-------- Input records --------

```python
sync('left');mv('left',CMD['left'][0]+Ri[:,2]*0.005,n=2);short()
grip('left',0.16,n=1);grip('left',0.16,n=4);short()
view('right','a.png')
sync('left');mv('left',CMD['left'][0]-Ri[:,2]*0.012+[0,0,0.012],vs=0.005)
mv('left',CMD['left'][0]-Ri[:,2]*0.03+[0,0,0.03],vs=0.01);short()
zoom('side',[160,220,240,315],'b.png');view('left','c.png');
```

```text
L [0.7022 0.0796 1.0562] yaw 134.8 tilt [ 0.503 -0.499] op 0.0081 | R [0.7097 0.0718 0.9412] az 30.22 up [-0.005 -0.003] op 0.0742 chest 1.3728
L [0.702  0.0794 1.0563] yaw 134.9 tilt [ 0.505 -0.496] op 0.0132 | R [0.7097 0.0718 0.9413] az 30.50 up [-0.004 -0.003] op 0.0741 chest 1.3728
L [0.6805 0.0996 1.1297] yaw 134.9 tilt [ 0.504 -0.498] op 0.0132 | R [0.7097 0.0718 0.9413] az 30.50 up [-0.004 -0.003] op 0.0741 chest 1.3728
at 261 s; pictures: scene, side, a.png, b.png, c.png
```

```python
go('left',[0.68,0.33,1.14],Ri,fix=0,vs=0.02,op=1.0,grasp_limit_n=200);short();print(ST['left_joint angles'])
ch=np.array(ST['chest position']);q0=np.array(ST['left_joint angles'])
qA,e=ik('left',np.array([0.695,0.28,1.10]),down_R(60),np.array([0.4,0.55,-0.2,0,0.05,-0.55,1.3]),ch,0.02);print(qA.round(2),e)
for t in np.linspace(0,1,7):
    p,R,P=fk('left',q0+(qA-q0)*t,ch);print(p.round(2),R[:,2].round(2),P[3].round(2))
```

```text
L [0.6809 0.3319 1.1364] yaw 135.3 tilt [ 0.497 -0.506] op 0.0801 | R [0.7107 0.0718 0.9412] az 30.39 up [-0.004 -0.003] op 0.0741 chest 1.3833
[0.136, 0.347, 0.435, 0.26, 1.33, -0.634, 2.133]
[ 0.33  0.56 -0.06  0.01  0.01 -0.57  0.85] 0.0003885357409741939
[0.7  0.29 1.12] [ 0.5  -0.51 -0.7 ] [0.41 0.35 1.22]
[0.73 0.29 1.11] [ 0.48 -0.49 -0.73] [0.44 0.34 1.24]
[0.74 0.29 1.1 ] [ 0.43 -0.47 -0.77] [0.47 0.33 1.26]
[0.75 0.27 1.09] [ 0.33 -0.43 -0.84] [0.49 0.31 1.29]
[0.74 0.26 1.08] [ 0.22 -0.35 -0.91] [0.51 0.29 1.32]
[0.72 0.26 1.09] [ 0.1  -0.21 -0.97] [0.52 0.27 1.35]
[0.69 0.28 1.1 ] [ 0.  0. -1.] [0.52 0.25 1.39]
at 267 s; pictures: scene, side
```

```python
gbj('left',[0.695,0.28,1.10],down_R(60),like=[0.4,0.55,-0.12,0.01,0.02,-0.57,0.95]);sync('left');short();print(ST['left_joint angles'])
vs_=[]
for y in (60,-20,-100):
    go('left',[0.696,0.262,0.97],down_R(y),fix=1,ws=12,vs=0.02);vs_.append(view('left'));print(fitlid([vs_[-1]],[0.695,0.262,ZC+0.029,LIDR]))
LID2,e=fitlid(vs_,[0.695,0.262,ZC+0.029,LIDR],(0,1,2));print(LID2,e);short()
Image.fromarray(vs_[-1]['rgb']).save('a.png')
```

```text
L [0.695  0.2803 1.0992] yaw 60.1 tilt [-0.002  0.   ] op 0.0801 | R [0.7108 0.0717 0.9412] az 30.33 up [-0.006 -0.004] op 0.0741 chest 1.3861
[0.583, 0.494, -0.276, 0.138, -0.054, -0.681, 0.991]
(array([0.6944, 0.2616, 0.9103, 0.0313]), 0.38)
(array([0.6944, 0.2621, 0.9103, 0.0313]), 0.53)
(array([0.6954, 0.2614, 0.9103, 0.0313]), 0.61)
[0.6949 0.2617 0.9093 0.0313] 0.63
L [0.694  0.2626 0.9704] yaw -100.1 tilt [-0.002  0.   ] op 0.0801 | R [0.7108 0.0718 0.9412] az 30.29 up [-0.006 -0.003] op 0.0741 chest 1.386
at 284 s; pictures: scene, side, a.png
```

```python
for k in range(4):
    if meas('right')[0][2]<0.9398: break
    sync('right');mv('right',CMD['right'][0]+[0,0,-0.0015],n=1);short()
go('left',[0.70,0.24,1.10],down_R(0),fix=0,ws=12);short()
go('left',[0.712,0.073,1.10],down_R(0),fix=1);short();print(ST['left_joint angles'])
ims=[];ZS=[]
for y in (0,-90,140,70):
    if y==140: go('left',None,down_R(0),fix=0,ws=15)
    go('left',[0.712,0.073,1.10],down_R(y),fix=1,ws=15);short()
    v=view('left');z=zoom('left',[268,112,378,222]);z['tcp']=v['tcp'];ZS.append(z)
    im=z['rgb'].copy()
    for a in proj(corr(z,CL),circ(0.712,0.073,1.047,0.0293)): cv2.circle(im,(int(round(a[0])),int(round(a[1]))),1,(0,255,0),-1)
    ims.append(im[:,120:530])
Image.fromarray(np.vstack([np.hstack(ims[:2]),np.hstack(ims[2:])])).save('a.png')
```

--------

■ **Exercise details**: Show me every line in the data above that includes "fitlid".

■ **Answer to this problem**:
    go('left',[0.696,0.262,0.97],down_R(y),fix=1,ws=12,vs=0.02);vs_.append(view('left'));print(fitlid([vs_[-1]],[0.695,0.262,ZC+0.029,LIDR]))
LID2,e=fitlid(vs_,[0.695,0.262,ZC+0.029,LIDR],(0,1,2));print(LID2,e);short()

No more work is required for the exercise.